Gold hit a record high on Monday as increasing numbers of nervous investors sought a safe place to put their money.
Rising political tensions between the US and China joined the ever-present worries over the continuing coronavirus pandemic to boost the spot price to $1,944.92 an ounce,
Covid-19 cases have risen to more than 16 million globally.
Many investors shun gold as it doesn’t pay dividends or interest rates but it tends to rise in troubled times,
Interest rates are currently near zero and dividend returns from companies are uncertain at best, with so many struggling.
So far this year, gold prices have risen 28%.
Gold standards: The basics of investing in the yellow metal
As well as lacking in returns, investing in gold brings costs.
Adrian Ash, director of research at precious metals trader BullionVault, says storage (with insurance included) is 0.12% of the size of your investment per year.

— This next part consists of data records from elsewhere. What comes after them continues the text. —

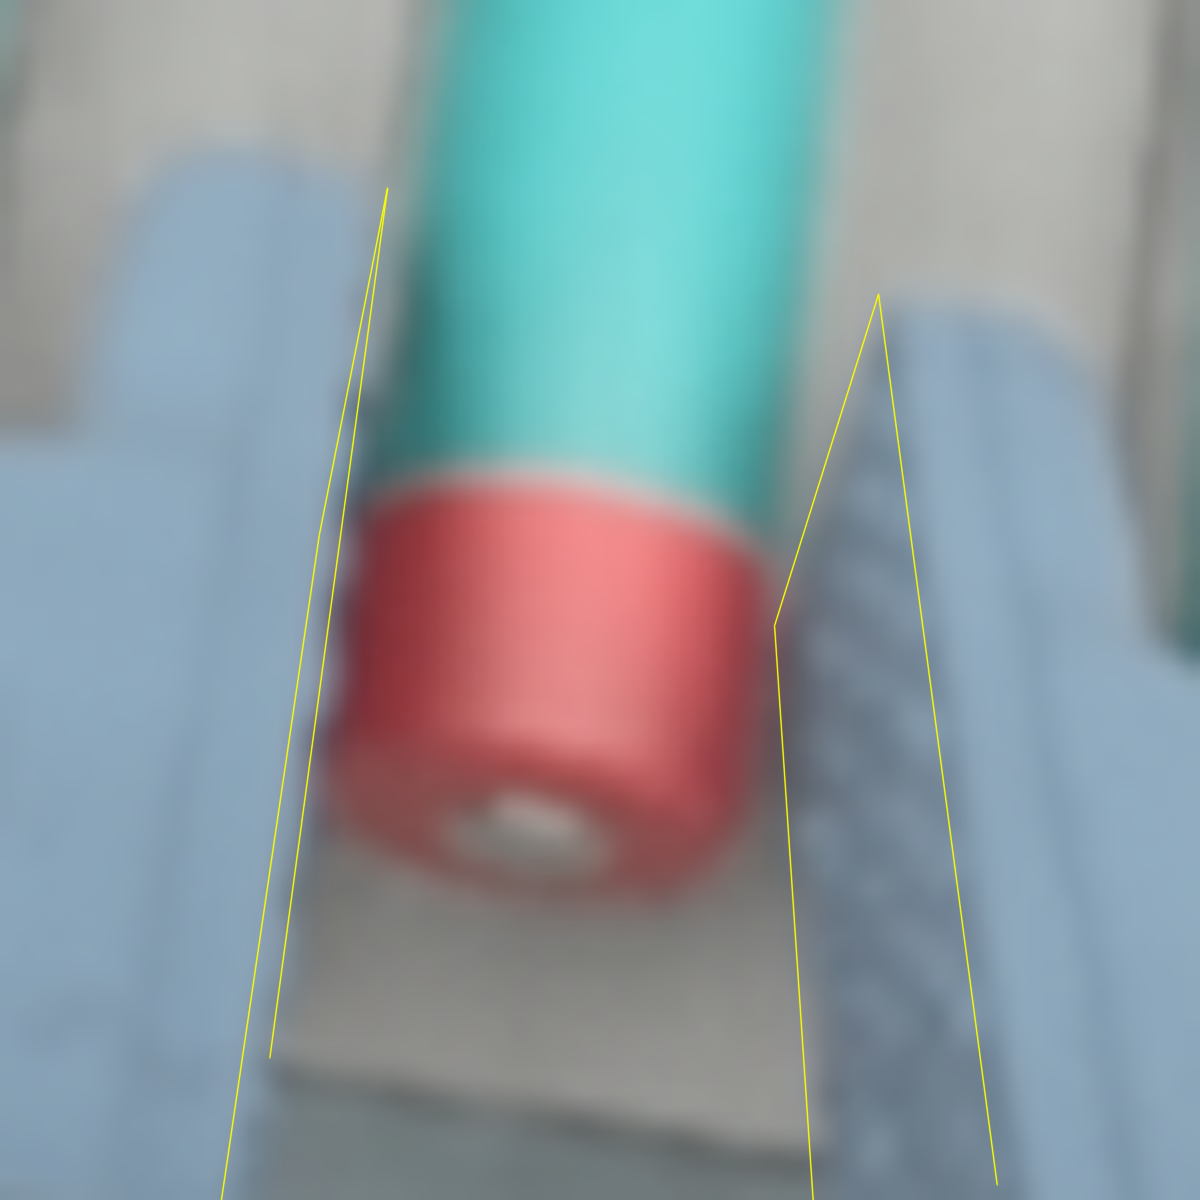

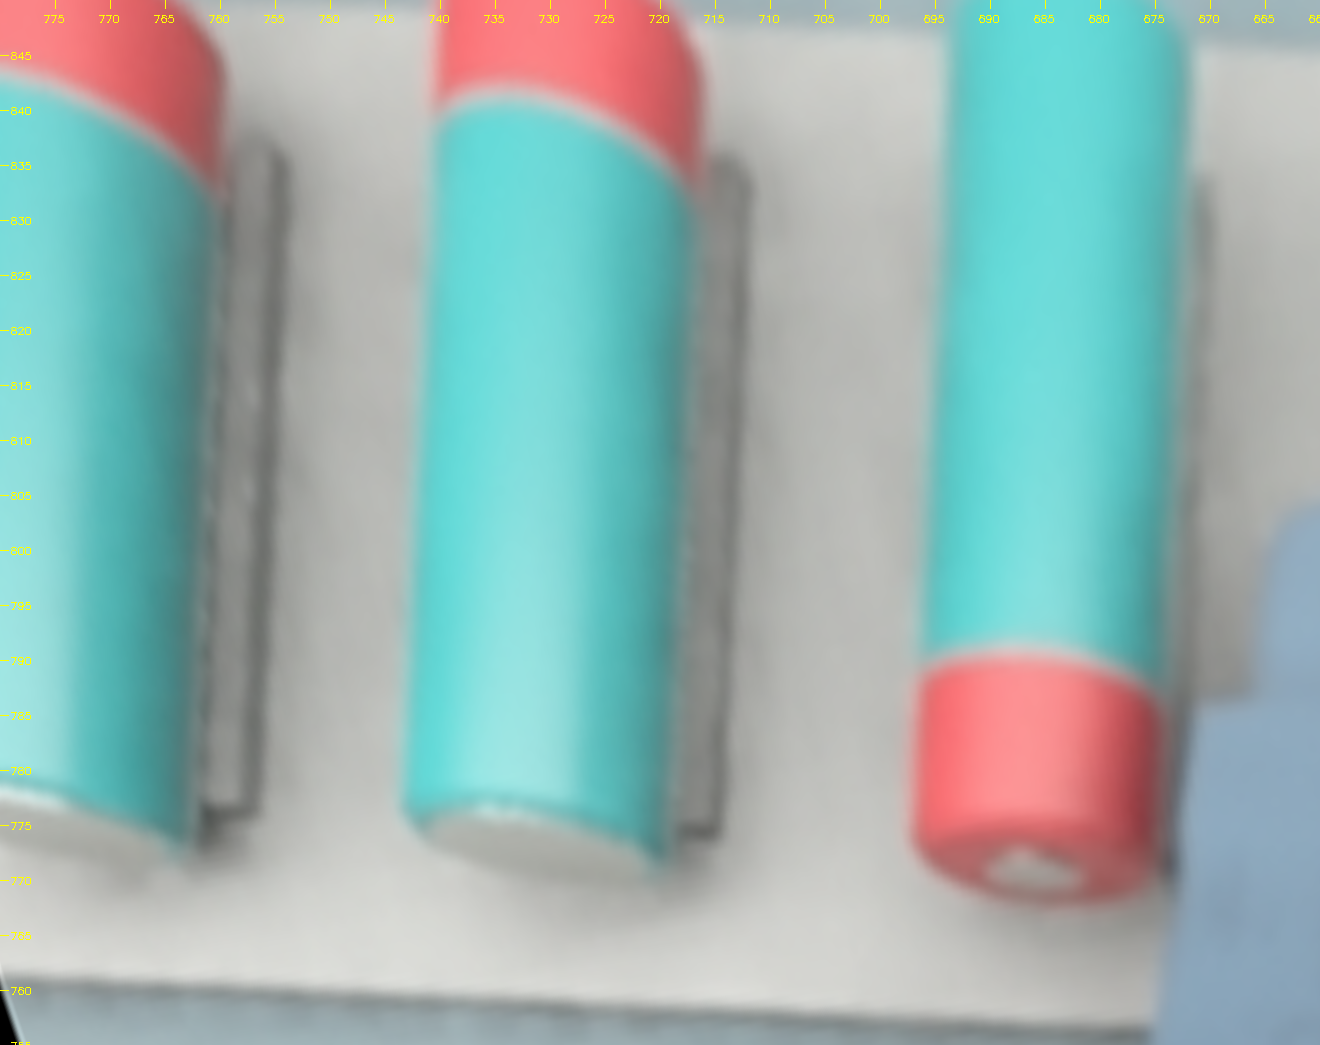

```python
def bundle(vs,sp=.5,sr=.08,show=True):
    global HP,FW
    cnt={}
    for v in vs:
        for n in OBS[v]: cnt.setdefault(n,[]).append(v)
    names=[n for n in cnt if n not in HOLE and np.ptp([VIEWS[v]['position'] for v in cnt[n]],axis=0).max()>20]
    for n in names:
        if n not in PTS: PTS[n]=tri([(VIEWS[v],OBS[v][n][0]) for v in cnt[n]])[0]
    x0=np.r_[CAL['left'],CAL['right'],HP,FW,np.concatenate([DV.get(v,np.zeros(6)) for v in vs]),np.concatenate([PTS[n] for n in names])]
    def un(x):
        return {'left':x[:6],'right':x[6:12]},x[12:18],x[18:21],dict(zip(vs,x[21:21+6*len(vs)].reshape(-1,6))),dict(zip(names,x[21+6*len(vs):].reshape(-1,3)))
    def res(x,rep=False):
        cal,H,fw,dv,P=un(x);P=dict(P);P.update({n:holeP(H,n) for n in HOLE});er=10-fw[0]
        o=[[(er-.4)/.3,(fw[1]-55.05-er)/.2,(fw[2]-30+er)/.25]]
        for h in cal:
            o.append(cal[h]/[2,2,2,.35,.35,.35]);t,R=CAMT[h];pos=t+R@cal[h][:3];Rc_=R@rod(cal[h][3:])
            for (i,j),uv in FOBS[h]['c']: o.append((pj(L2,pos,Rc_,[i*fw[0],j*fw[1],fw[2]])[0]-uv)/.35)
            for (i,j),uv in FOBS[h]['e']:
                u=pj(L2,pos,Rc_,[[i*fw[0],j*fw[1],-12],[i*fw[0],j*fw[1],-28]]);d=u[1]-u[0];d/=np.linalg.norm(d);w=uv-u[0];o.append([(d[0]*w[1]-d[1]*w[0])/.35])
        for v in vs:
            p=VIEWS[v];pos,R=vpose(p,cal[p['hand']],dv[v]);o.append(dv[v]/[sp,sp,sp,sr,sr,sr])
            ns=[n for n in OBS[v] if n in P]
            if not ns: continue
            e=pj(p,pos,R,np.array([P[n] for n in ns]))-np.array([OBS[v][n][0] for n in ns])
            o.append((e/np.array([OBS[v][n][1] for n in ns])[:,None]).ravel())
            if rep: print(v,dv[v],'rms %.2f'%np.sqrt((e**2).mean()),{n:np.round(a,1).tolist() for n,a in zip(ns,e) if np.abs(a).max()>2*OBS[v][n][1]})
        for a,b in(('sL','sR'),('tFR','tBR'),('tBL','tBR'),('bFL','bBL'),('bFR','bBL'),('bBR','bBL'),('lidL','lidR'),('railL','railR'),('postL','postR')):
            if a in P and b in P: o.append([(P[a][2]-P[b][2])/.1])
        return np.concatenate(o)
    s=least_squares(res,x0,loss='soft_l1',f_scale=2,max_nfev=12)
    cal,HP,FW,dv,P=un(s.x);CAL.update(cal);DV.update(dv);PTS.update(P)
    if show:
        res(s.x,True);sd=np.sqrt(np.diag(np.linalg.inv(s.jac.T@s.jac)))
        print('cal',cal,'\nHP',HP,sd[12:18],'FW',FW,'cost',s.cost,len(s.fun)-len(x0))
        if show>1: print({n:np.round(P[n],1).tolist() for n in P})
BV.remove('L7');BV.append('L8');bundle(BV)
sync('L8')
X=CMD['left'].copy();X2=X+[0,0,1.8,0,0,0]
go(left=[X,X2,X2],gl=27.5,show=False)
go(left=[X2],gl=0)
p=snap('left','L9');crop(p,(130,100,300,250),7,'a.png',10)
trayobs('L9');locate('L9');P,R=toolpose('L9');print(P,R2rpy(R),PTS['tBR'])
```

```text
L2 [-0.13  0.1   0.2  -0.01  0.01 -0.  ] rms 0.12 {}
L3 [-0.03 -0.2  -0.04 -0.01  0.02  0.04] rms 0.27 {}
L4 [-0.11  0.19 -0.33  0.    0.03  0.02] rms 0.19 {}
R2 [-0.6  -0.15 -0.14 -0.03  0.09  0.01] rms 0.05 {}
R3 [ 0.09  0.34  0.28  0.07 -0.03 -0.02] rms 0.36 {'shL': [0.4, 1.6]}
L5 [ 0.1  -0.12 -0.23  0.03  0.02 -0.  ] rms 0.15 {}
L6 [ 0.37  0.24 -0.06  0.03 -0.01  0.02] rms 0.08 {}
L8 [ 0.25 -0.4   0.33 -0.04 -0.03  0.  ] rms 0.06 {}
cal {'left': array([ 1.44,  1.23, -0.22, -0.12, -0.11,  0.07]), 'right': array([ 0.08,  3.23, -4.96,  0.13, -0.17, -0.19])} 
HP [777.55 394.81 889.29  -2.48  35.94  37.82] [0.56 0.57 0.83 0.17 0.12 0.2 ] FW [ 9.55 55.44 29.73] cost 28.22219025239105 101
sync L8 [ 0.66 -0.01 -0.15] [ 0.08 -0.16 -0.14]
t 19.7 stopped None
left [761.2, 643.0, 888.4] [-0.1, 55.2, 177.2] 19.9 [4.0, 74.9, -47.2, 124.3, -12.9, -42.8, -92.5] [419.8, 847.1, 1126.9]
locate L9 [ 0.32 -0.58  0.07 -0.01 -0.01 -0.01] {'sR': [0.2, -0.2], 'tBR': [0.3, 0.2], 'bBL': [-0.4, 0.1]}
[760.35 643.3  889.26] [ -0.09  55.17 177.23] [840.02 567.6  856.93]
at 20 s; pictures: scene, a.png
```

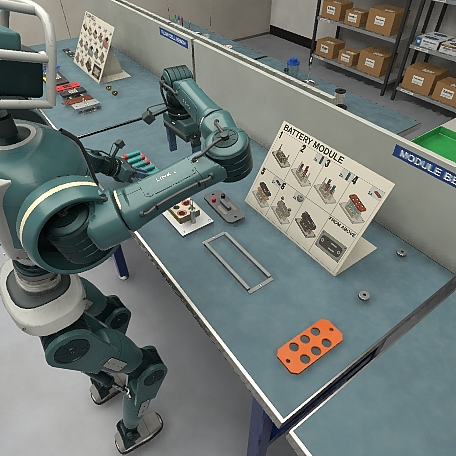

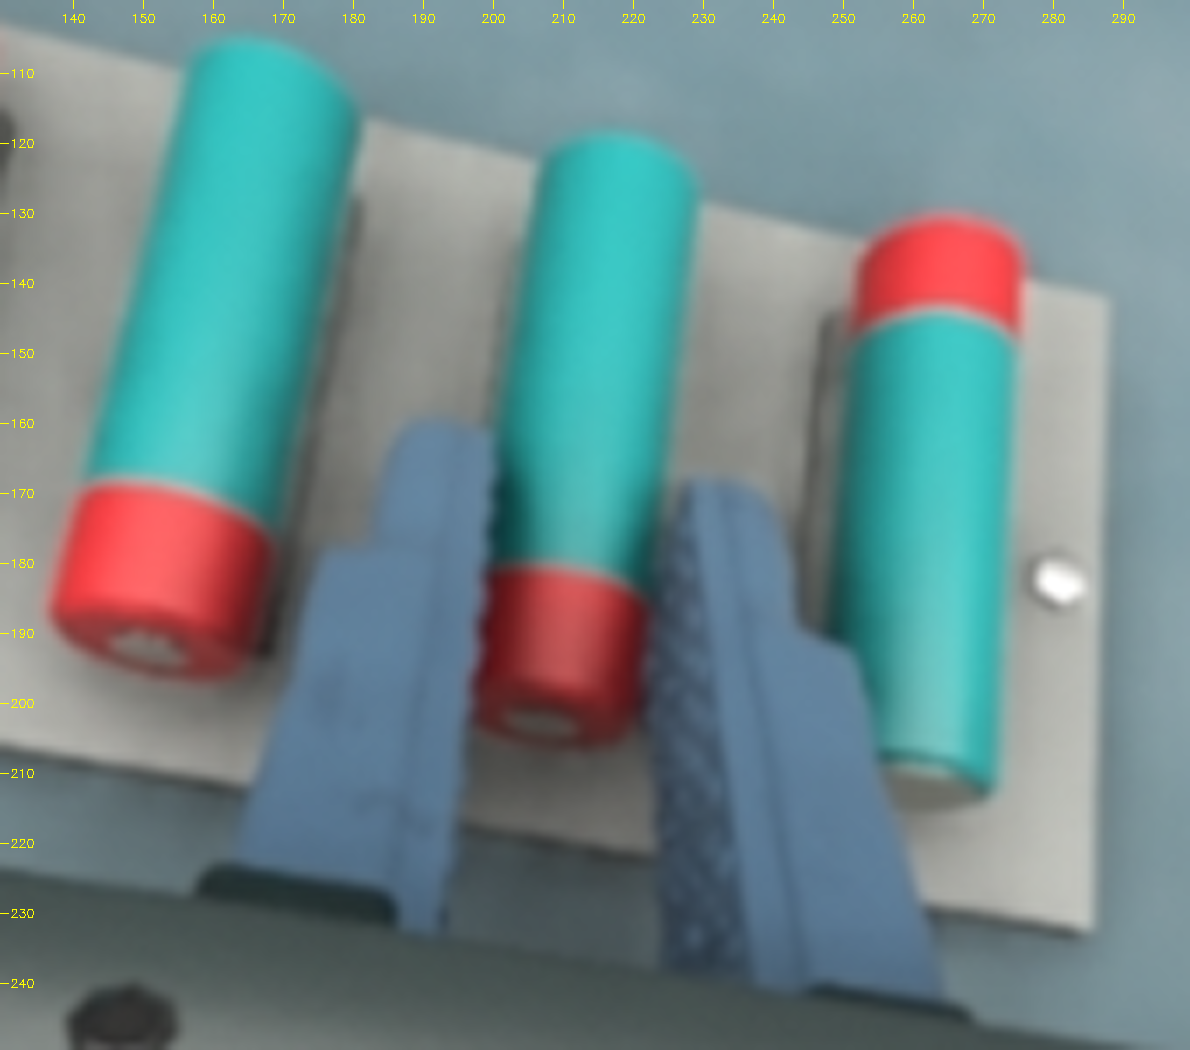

Each bar weighs 400 Troy ounces (12.5kg) and is currently worth £600,000 at today’s prices, so that would cost about £60 per month. It’s trading in these large bars which creates the “spot” price everyone is suddenly talking about.
They’re how the wholesale industrial and investment gold markets move metal around, and any other form of gold you buy – whether a bracelet or a coin or the microchips in your smartphone – starts out in this large bar form, adding costs at every stage of manufacture.
He says though if you fancy visiting your haul, you can’t: “It’s hard to over-state the level of security at professional bullion vaults, and for the vast majority of people, being shown a shiny yellow brick wouldn’t prove much anyway.”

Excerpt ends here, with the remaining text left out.